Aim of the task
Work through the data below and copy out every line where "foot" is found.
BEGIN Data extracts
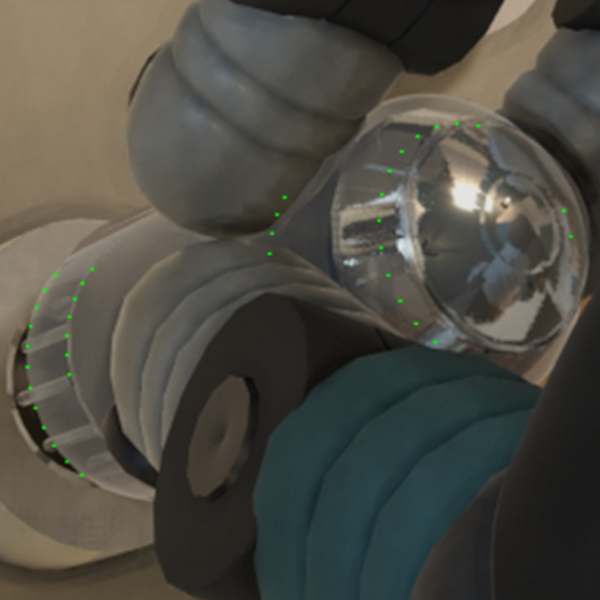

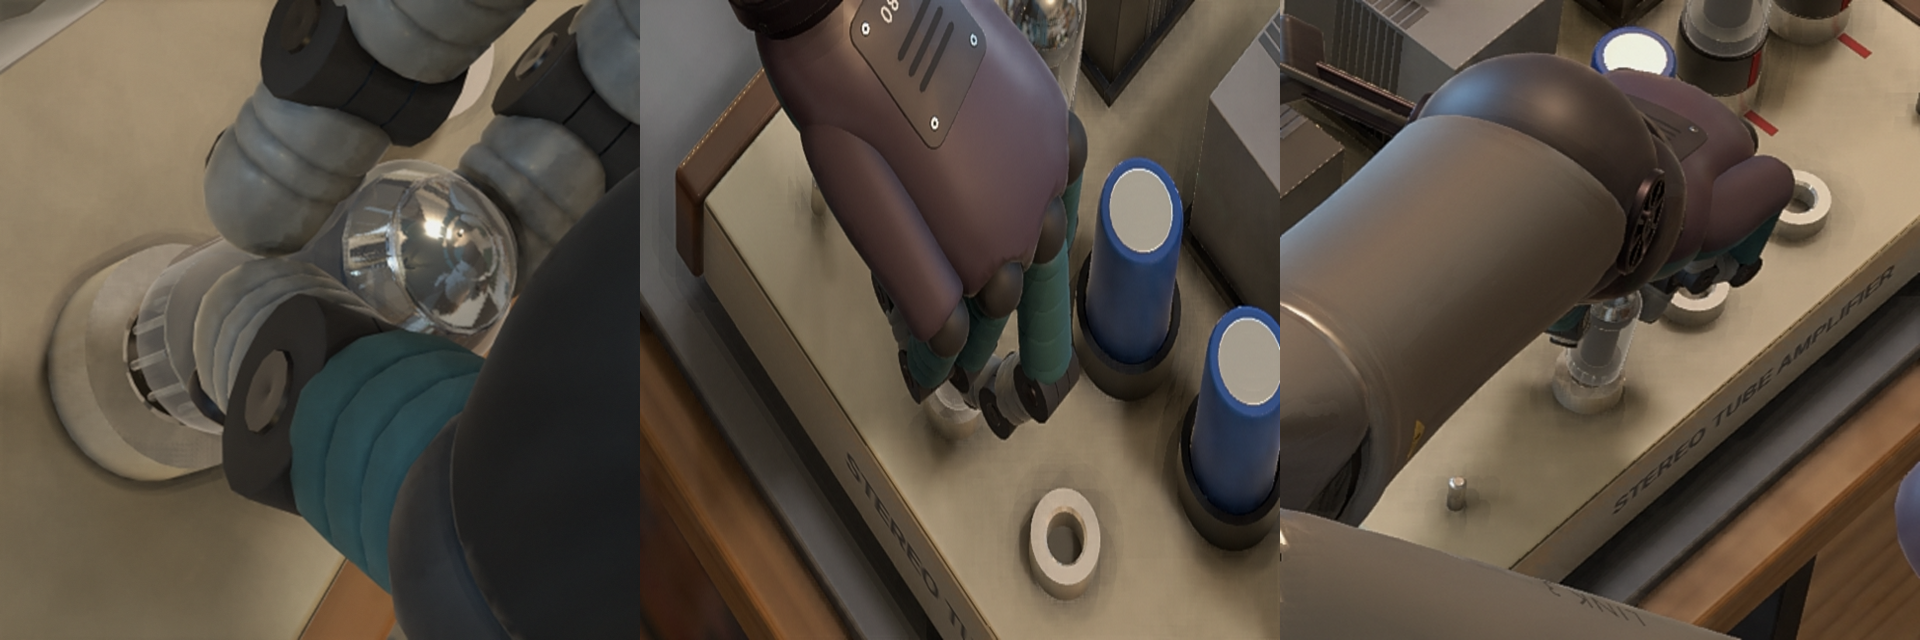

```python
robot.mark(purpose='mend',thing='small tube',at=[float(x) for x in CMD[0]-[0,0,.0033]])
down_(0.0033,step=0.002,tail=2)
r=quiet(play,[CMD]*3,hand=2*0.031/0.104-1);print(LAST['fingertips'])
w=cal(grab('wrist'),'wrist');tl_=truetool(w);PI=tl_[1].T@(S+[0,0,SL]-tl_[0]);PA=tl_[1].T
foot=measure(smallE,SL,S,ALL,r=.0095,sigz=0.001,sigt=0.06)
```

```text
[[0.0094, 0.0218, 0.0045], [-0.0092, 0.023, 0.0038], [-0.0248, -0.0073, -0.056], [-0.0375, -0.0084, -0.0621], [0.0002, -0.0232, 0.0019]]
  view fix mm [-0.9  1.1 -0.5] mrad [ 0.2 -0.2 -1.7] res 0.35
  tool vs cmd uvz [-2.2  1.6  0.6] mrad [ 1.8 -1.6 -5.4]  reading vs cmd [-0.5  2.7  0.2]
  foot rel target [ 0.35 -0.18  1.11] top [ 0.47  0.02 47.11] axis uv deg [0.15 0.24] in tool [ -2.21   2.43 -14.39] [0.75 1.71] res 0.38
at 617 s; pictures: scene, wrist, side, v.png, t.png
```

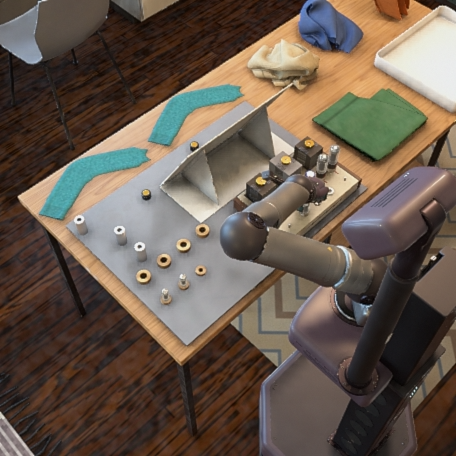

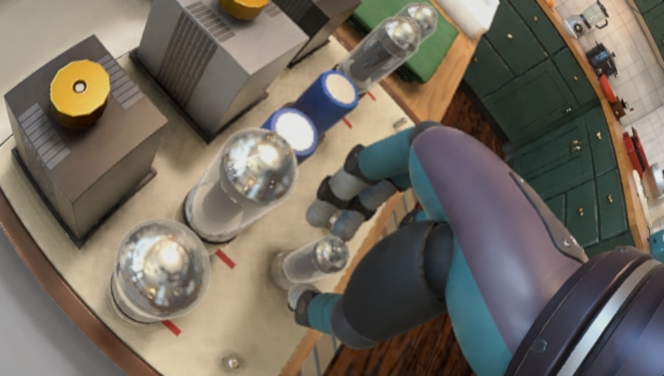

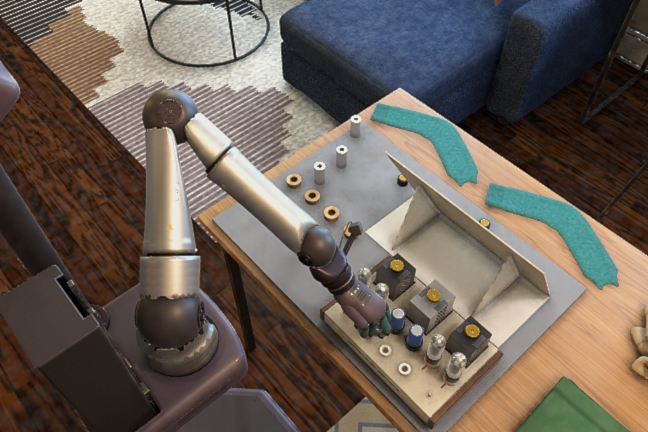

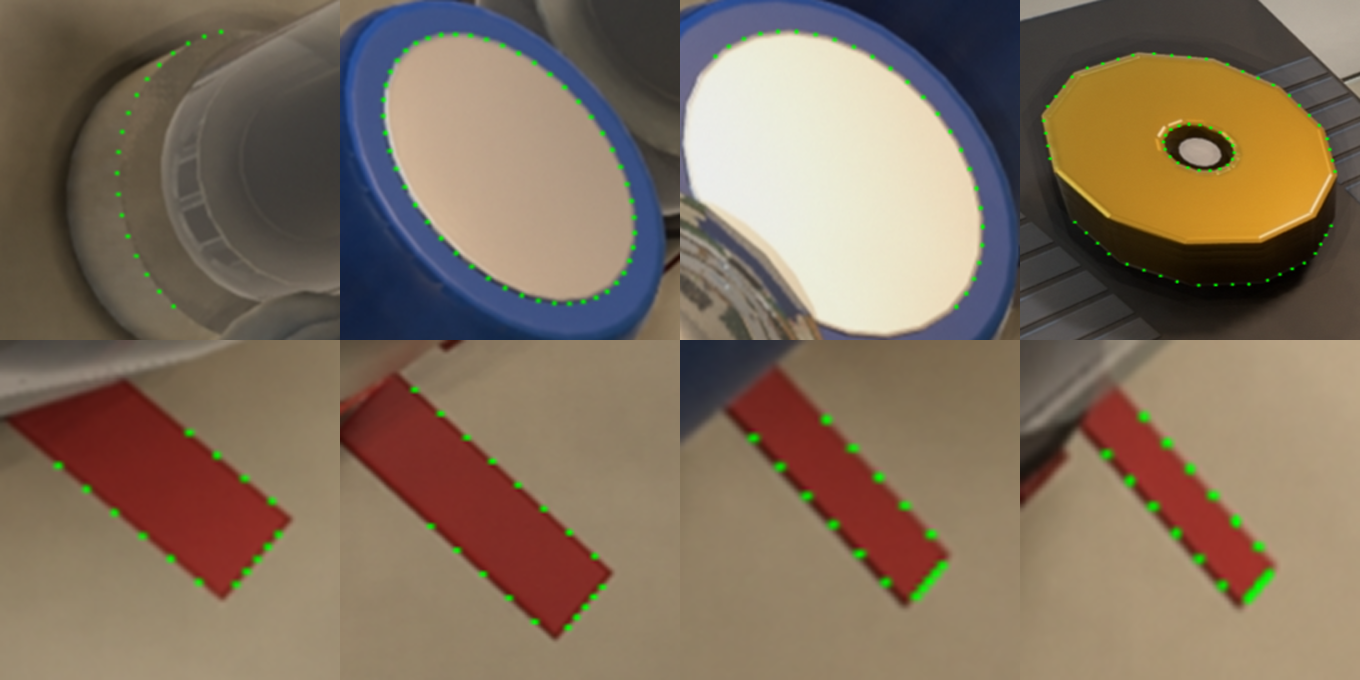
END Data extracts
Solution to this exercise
foot=measure(smallE,SL,S,ALL,r=.0095,sigz=0.001,sigt=0.06)
  foot rel target [ 0.35 -0.18  1.11] top [ 0.47  0.02 47.11] axis uv deg [0.15 0.24] in tool [ -2.21   2.43 -14.39] [0.75 1.71] res 0.38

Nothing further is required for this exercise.